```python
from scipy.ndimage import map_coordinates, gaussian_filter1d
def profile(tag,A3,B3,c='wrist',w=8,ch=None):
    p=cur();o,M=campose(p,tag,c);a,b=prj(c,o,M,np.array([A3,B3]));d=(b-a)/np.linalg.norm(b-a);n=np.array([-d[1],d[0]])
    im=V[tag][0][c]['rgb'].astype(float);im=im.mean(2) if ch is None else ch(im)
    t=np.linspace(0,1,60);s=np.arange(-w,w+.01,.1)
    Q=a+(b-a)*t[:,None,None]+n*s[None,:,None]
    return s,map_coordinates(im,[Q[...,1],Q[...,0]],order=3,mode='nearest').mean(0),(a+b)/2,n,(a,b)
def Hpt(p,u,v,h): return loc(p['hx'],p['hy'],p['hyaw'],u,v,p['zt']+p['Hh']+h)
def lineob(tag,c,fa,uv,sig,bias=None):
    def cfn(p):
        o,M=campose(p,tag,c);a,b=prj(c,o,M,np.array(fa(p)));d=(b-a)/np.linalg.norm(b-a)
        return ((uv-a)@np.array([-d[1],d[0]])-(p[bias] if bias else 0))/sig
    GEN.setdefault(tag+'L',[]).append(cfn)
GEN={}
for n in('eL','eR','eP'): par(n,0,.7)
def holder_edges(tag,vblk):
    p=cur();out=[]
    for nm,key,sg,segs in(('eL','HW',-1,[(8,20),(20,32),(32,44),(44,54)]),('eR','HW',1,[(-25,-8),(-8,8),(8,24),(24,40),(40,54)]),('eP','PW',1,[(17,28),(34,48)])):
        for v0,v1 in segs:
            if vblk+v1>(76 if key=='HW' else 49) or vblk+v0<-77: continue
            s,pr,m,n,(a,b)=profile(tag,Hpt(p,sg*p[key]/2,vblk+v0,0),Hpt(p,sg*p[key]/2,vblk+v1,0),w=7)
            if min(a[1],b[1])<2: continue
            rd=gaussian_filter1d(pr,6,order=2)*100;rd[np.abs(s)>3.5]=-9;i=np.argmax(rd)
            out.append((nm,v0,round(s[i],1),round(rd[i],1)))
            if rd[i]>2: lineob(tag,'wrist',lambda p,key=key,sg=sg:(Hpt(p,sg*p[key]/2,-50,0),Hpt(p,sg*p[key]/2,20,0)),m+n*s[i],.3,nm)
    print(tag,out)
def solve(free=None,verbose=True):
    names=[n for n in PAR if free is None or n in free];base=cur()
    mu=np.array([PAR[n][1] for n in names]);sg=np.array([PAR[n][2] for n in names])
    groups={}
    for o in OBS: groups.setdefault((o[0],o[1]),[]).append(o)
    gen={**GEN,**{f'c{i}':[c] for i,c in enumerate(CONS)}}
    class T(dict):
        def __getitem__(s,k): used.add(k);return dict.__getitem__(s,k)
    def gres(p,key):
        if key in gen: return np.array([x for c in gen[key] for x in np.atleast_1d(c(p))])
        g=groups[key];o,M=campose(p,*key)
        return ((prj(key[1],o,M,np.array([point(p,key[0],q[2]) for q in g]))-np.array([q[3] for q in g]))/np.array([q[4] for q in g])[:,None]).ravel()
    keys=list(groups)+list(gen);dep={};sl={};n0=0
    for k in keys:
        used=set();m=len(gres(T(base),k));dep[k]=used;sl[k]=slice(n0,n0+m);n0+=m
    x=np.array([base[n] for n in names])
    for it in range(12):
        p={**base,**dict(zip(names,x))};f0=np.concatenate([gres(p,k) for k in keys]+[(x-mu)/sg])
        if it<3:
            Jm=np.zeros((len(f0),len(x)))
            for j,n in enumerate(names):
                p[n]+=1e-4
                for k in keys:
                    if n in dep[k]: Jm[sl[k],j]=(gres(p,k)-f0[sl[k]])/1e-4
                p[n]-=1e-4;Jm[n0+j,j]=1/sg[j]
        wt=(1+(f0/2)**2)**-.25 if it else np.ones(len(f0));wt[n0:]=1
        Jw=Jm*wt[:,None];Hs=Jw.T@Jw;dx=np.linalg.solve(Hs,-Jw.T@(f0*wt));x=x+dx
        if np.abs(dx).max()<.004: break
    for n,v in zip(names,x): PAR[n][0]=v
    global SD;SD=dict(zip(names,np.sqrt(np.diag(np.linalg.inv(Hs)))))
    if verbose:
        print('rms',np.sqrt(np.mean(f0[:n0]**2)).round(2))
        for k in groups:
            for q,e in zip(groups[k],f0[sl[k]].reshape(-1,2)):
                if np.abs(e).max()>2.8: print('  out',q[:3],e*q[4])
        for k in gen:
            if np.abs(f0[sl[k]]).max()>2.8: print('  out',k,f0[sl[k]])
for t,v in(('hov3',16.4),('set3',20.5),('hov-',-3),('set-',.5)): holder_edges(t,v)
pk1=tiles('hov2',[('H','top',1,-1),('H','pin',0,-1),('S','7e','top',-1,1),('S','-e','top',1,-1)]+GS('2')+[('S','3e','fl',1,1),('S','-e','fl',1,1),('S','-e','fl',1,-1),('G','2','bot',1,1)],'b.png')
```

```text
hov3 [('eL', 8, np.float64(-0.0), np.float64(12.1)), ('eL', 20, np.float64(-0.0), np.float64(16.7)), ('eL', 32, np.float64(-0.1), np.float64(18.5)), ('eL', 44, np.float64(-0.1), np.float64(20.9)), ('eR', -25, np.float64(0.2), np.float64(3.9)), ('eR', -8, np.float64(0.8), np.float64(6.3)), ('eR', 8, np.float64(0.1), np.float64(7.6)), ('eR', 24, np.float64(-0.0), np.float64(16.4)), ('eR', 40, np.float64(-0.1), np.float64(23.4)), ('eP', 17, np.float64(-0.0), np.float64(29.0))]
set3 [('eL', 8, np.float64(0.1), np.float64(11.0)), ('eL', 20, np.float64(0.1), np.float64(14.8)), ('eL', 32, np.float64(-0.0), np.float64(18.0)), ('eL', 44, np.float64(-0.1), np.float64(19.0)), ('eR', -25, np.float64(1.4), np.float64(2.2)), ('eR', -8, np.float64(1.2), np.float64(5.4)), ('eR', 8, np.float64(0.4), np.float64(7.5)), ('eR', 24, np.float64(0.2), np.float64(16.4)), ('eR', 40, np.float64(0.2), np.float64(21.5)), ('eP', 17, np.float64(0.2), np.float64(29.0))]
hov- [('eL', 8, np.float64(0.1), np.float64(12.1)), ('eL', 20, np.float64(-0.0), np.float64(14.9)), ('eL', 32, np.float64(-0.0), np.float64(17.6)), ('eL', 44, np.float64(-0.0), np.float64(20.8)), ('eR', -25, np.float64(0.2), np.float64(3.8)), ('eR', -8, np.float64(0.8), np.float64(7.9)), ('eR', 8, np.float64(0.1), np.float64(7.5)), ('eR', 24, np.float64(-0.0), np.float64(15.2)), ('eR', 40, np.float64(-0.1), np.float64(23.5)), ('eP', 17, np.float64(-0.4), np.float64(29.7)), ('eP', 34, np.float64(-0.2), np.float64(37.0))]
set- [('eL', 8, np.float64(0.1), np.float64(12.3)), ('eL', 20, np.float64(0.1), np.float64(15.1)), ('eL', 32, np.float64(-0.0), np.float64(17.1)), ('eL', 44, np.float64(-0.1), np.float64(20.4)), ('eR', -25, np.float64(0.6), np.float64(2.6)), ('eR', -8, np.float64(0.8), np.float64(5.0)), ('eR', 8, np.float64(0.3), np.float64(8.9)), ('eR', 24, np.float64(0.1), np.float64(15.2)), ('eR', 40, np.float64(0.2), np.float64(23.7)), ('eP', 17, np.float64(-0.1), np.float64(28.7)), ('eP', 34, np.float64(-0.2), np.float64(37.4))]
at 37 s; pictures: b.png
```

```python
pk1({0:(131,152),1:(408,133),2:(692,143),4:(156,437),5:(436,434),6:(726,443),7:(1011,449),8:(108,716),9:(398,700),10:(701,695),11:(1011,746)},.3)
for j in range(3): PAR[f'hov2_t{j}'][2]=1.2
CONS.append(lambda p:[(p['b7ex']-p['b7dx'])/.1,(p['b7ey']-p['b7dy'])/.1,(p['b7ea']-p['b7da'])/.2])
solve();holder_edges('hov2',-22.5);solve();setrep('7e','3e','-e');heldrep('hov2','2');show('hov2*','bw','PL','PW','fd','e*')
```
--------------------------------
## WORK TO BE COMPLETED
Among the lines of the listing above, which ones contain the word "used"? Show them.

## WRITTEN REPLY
        def __getitem__(s,k): used.add(k);return dict.__getitem__(s,k)
        used=set();m=len(gres(T(base),k));dep[k]=used;sl[k]=slice(n0,n0+m);n0+=m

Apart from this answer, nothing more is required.